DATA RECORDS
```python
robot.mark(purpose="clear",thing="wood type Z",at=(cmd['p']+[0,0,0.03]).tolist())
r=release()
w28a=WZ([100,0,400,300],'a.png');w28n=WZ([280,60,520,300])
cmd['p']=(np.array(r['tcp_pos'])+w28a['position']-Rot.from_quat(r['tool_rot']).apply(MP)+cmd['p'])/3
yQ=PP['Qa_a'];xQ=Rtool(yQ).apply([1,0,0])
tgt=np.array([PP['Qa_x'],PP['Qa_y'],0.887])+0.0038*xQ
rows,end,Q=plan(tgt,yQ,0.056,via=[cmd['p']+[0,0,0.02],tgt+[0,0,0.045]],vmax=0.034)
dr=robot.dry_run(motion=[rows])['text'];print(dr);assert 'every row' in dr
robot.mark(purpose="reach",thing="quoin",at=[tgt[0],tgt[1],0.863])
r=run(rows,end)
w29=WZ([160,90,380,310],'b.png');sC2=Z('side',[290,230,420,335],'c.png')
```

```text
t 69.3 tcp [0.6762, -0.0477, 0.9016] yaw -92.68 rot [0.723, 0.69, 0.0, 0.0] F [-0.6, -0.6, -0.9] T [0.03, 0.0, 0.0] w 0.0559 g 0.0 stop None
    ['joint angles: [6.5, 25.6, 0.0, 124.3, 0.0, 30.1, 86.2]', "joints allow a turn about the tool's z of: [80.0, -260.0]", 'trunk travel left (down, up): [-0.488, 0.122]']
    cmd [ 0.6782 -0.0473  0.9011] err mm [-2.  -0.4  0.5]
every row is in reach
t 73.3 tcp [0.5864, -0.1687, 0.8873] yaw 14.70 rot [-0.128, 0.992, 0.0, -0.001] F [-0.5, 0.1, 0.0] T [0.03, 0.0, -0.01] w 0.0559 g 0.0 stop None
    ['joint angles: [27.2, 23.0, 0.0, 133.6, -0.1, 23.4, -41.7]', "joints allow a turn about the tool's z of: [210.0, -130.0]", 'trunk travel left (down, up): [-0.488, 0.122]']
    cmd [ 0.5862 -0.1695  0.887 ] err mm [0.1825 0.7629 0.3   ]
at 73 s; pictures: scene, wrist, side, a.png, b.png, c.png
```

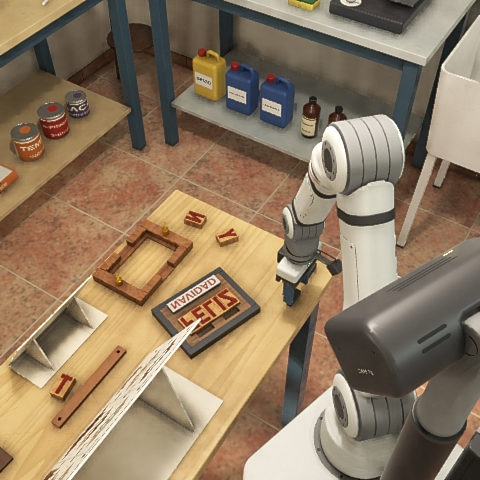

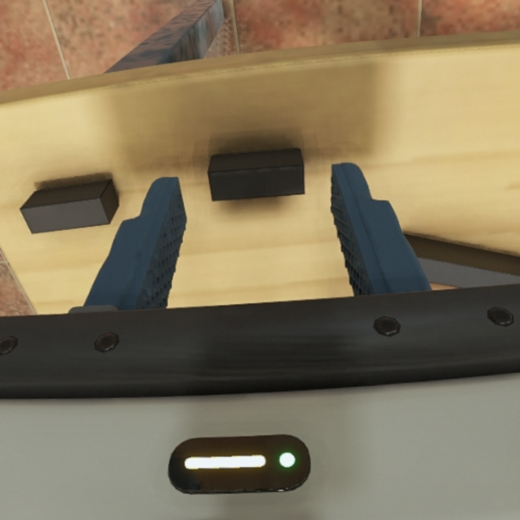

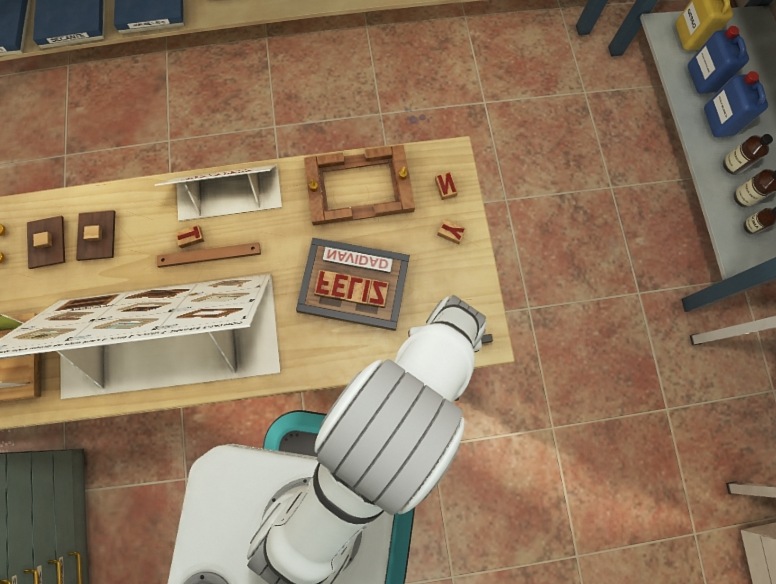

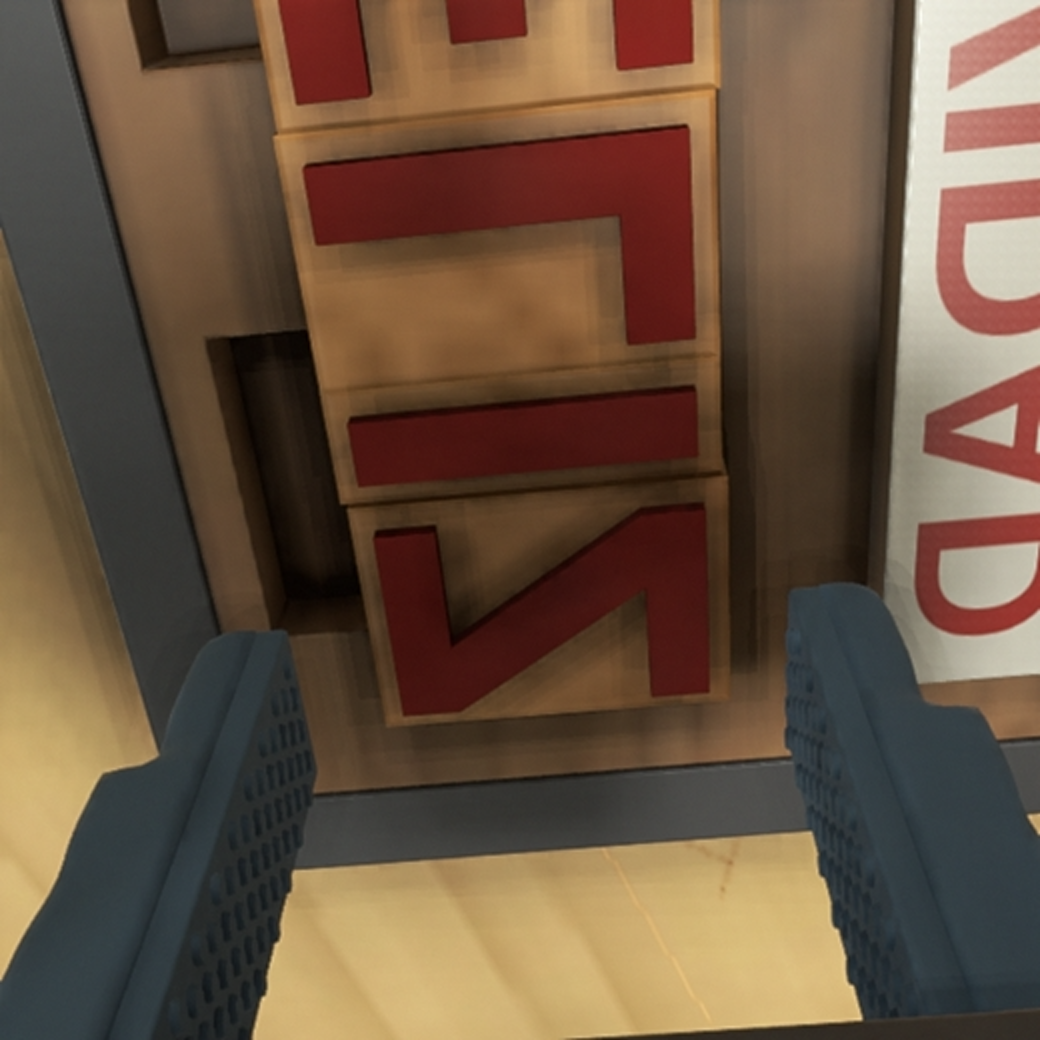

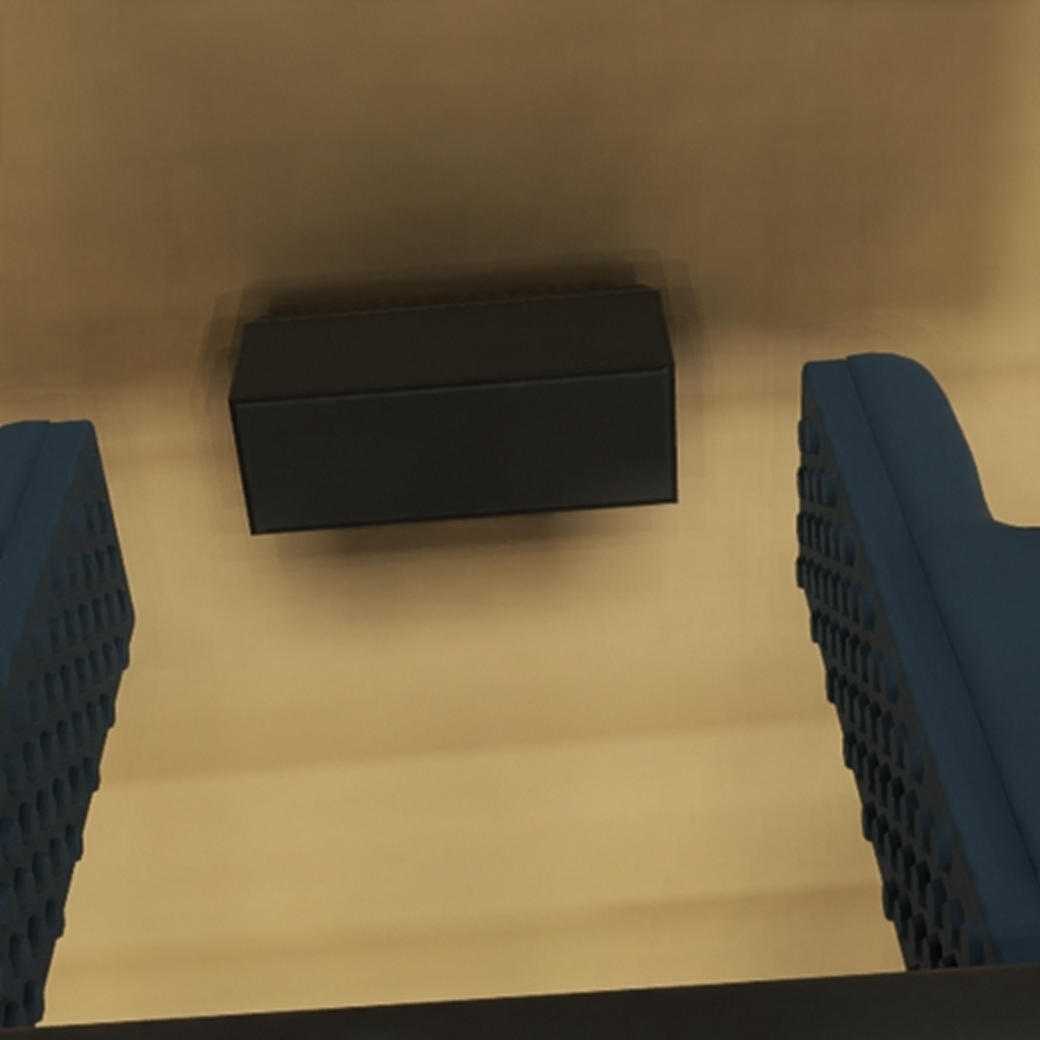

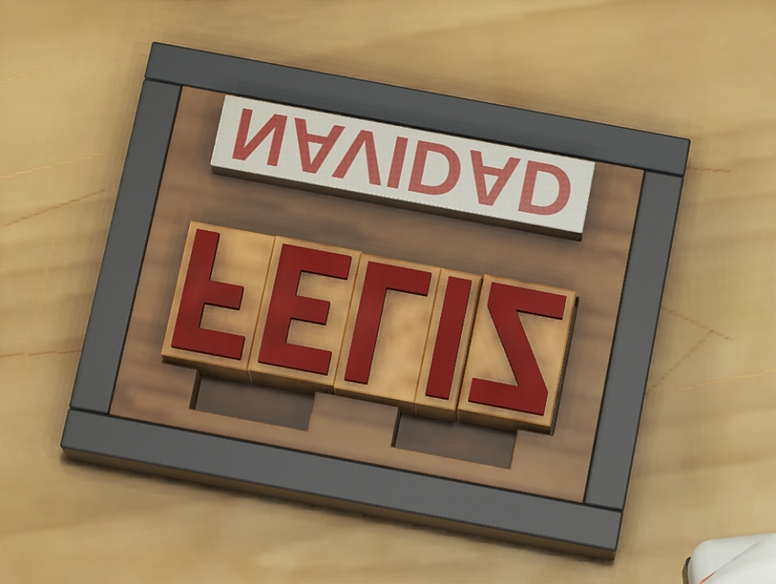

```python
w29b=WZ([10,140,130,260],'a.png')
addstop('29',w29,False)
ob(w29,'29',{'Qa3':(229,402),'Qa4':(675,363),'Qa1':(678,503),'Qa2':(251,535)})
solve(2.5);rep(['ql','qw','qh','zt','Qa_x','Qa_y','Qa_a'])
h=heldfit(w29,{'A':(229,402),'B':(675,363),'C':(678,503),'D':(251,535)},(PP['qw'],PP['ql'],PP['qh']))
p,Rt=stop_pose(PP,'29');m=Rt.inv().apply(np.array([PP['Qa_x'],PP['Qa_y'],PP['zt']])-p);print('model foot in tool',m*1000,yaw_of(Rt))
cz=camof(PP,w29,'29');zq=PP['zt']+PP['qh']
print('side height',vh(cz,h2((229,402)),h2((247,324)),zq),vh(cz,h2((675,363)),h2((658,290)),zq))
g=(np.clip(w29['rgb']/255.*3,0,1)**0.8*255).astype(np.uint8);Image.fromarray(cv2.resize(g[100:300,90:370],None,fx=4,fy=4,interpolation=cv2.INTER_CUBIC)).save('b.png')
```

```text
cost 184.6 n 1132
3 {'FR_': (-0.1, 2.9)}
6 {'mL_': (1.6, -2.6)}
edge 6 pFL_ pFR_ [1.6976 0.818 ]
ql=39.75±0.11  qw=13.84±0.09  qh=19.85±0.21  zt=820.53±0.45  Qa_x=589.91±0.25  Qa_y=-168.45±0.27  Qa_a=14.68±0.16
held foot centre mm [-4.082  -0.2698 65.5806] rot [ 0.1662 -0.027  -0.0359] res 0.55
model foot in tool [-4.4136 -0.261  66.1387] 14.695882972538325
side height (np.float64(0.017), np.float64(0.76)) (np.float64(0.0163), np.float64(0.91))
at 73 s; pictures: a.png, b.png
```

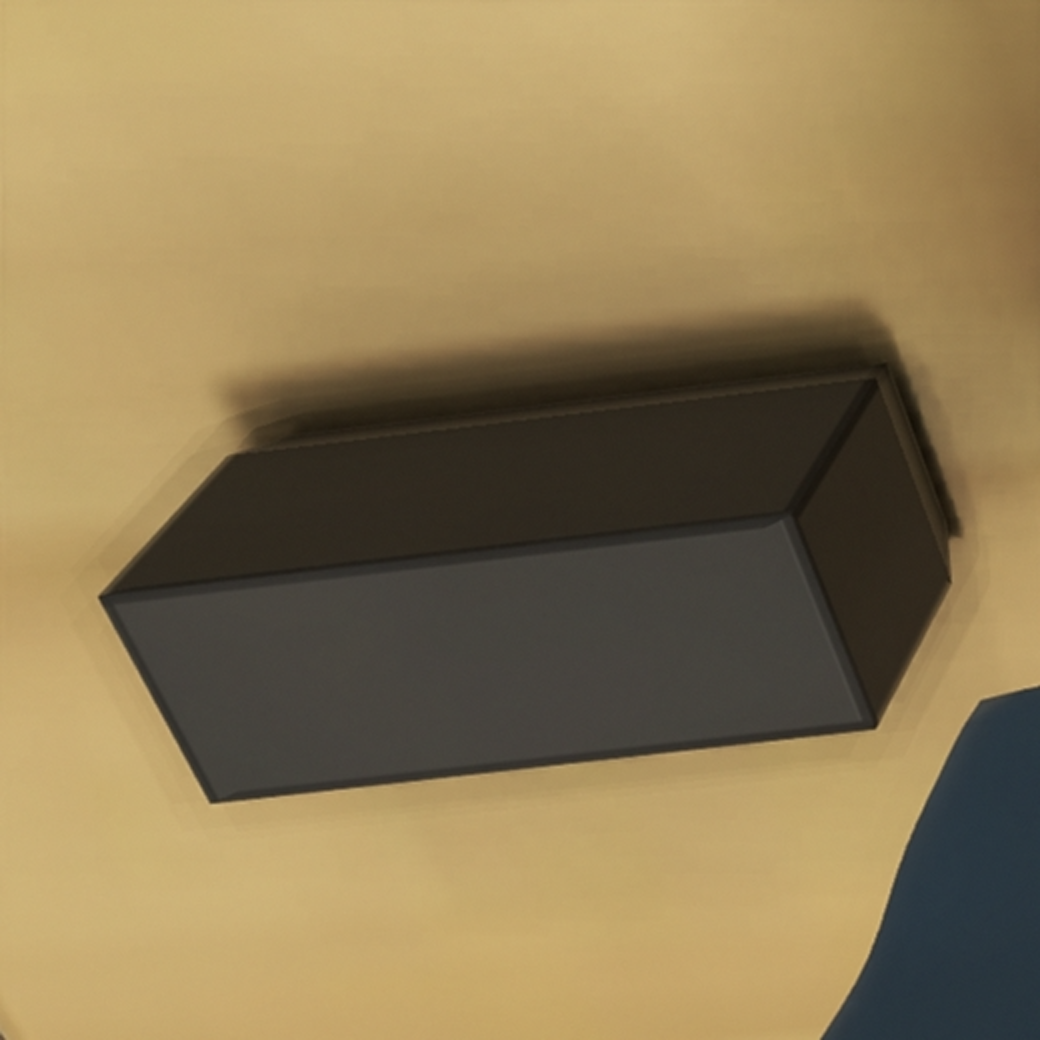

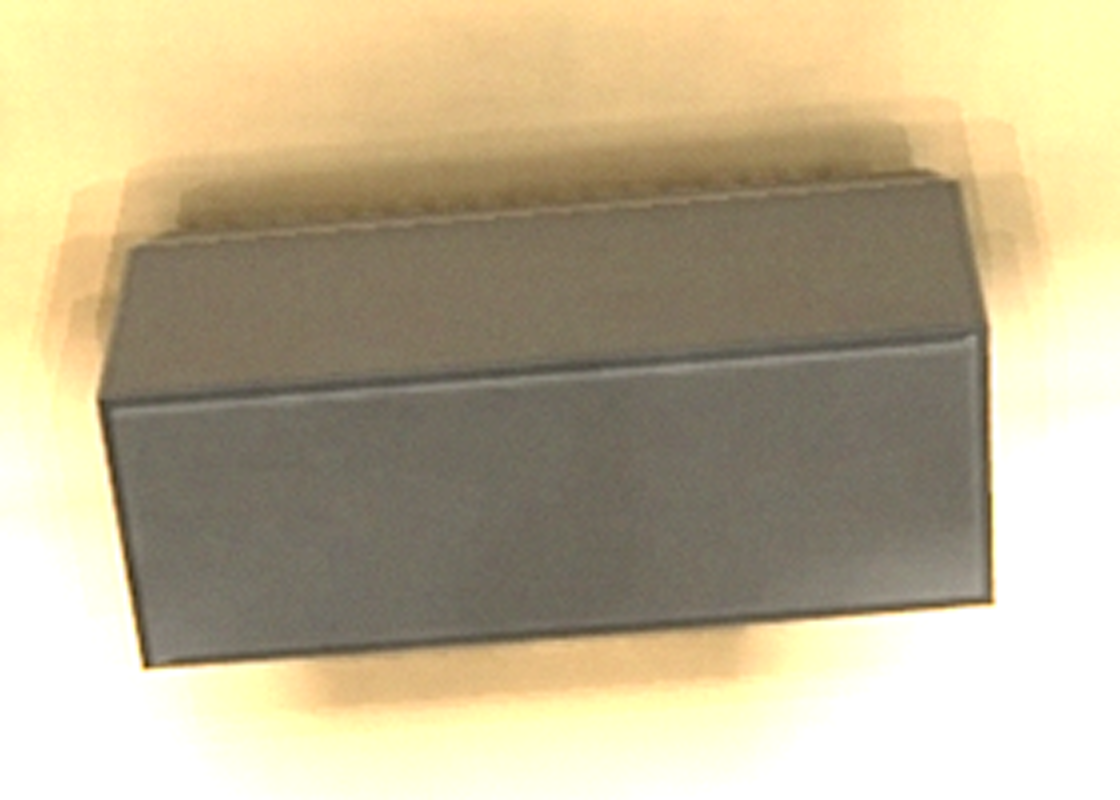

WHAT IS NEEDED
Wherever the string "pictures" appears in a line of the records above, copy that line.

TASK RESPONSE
at 73 s; pictures: scene, wrist, side, a.png, b.png, c.png
at 73 s; pictures: a.png, b.png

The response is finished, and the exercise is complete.